In the circle of soft yellow lamplight the jewels inside their dark nests shift with hidden, treacherous fire. The mermaid takes another sip of the red liquid, tipping the glass into her mouth so abruptly that some drops spill onto the blanket. In profile she seems just like my mother, but every time she moves, every time she speaks, every time she looks past me, not hearing my questions, I am filled anew with the knowledge that she is not.
“And this bracelet I’ve had since I was a child. It remind
s me of all the mornings spent searching for bits of amber in the sand after the tide.”

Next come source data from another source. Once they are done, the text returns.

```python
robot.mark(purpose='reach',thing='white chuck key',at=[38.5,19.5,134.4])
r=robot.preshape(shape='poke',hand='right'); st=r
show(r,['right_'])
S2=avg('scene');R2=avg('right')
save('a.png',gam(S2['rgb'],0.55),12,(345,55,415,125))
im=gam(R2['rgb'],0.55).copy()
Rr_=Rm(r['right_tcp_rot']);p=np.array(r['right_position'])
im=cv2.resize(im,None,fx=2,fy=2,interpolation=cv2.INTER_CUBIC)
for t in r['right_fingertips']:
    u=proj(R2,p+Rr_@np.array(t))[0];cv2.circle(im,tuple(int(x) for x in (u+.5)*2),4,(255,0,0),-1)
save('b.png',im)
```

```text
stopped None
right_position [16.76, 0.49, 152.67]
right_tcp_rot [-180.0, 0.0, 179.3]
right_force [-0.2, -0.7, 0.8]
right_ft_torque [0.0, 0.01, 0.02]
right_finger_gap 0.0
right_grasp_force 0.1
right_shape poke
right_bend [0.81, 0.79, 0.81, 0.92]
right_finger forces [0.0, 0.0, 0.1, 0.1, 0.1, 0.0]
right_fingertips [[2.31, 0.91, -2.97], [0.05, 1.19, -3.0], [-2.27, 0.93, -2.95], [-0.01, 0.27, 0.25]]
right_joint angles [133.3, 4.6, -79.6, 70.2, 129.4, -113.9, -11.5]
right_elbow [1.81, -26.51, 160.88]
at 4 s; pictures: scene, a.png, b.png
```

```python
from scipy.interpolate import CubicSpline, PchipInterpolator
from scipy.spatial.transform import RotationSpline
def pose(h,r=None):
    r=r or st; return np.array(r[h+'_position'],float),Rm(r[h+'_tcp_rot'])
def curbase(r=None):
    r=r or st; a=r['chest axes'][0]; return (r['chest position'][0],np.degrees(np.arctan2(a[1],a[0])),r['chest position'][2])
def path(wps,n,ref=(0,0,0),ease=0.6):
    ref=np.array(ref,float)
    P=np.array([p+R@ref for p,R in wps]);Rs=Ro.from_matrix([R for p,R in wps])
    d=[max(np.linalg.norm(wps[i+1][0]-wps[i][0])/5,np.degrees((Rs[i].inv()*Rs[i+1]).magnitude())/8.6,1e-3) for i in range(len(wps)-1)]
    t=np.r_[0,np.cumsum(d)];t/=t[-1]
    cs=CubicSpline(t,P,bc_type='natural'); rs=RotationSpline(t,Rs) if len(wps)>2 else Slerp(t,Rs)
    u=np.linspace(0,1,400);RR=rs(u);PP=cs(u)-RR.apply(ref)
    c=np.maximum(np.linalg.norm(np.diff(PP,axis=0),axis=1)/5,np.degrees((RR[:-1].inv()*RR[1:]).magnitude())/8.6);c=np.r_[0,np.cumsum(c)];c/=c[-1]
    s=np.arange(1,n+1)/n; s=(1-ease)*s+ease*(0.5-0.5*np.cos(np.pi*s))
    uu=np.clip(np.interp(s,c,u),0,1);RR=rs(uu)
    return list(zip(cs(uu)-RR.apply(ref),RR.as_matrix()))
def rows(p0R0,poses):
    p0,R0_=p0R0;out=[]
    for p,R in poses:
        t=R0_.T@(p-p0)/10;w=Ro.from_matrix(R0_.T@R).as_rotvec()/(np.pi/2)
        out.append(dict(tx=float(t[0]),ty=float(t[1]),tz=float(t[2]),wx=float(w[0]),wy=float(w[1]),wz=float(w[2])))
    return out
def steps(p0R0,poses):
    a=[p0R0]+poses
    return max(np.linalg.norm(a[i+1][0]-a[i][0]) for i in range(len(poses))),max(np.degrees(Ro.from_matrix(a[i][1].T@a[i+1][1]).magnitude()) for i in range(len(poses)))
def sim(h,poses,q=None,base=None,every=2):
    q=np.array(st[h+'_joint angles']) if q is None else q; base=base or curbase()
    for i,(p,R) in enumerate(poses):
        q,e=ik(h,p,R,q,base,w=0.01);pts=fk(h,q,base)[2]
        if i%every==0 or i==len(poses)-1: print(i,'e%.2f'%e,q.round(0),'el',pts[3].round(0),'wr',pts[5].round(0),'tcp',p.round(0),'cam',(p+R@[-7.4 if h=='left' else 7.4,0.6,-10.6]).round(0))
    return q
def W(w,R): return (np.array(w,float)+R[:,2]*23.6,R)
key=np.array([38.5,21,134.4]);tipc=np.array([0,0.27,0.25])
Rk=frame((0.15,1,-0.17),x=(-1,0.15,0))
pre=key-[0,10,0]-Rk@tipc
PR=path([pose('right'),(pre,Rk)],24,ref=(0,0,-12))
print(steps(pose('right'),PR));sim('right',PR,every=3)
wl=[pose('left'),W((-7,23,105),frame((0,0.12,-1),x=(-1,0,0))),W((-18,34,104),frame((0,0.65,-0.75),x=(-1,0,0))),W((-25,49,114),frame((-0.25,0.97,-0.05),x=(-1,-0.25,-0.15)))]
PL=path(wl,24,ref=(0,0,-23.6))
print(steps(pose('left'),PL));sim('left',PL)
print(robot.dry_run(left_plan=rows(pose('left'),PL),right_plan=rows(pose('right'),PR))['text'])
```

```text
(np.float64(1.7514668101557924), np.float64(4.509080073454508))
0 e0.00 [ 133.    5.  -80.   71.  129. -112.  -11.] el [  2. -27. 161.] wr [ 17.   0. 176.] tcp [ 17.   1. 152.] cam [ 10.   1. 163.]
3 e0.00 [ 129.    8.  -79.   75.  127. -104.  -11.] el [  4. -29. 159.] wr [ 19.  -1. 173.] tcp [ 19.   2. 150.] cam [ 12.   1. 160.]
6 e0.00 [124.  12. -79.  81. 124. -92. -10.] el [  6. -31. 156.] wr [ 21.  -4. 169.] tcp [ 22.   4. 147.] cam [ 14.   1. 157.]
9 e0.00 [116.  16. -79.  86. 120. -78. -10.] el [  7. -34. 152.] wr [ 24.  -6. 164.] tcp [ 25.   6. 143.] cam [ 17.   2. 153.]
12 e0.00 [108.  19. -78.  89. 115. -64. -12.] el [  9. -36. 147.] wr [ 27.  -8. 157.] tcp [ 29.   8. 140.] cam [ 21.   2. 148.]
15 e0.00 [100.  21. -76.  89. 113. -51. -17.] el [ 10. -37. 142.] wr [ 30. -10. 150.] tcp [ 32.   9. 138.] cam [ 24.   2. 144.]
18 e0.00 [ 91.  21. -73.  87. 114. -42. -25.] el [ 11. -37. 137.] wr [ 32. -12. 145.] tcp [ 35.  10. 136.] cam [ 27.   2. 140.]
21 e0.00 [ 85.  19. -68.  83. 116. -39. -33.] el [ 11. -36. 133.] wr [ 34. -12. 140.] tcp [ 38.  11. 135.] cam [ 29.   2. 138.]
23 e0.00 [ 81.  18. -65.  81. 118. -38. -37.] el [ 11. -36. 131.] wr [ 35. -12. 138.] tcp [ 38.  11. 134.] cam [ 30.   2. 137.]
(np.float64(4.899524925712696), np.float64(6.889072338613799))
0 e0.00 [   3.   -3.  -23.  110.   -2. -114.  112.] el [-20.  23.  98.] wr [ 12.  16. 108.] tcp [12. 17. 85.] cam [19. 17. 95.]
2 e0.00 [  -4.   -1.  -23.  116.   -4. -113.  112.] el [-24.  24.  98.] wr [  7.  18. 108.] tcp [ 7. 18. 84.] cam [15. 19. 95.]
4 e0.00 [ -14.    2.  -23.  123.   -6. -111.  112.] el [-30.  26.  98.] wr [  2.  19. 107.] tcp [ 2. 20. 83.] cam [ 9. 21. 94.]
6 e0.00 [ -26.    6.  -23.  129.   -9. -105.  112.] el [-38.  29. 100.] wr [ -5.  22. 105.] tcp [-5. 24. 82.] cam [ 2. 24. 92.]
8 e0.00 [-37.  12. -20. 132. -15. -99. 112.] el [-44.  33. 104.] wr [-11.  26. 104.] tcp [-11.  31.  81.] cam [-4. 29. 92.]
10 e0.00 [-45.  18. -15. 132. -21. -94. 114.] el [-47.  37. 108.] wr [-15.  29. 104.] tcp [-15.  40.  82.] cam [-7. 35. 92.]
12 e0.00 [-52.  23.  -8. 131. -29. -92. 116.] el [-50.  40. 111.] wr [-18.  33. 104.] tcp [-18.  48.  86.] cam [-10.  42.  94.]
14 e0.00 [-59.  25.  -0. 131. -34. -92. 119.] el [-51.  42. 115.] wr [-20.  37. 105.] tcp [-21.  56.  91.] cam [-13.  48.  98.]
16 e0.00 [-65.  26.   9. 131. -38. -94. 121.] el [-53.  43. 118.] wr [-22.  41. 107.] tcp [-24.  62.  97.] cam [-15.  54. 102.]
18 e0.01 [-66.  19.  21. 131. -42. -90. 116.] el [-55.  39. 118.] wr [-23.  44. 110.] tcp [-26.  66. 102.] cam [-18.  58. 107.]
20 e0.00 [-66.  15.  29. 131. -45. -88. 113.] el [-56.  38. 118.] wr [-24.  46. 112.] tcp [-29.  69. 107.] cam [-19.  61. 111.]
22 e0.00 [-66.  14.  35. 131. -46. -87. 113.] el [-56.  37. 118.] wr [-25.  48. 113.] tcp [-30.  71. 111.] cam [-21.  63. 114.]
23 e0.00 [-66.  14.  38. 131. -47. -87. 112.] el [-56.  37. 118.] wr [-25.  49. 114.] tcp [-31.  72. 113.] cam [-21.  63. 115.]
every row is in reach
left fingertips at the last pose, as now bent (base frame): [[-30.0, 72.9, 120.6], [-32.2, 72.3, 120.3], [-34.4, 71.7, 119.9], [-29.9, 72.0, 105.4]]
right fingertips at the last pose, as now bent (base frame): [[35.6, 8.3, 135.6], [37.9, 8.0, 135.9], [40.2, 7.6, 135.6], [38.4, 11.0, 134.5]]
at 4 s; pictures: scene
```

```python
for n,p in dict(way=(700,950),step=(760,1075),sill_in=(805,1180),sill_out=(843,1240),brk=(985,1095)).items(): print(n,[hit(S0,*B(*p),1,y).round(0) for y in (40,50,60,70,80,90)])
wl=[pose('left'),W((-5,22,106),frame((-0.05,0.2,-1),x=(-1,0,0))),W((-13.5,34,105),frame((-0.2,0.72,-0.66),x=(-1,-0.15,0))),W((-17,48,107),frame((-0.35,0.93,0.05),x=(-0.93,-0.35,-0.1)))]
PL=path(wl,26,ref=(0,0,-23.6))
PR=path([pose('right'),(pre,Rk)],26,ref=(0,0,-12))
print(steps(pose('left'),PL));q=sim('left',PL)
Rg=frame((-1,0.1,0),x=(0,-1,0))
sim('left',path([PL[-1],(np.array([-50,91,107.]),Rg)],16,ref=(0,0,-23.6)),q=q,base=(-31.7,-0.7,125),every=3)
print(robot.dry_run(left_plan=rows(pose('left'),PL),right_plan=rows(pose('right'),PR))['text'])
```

I am pleased to hear something I understand at last. My mother’s family came from the Baltics; she grew up spending summers on the Latvian coast. It must have been there that she met the mermaid. I was wrong to ever find the mermaid dangerous, I think with relief. As I shift closer to her gleaming gray flanks, I am startled into pity by a sudden thought. “But isn’t the Baltic Sea too cold in winter? What do you do if it turns to ice?”
She drops the bracelet back into the box and glances down at me, her metallic green gaze slipping over my face with a swift, cold touch I can almost feel on my skin.
“But that’s enough, you are too little to care about the past,” she says, and while her tone seems light, the chill of the faraway sea is there, underneath.
My pity abandons me, as does my relief. Once again I am nervous.
She stands up, balancing the box in one hand and the glass in the other.
“Come to the mirror with me.”
Together we leave the reassuring circle of light and move into the graying dusk. The oval mirror over the dresser is curly and gilded. On evenings such as this, wintry and still, I like to come and look at my mother’s room nestled into its quiet pool. The mirror room is smaller than the real one and has no angles, filled instead with a fuzzy, muted, familiar warmth, so much like my mother’s soft presence. But now the two of us are reflected in it, me in my short white nightgown with green parrots, the mermaid a slim undulation of shadow behind my shoulder, and the mirror room seems different, cold and sharp-edged and mysterious, exciting in a new way, like something marvelous yet harmful, something forbidden, like—like a lollipop I once stole from the kitchen and devoured in crunching, glistening half licks, half bites in bed at night, under the covers, without brushing my teeth afterward.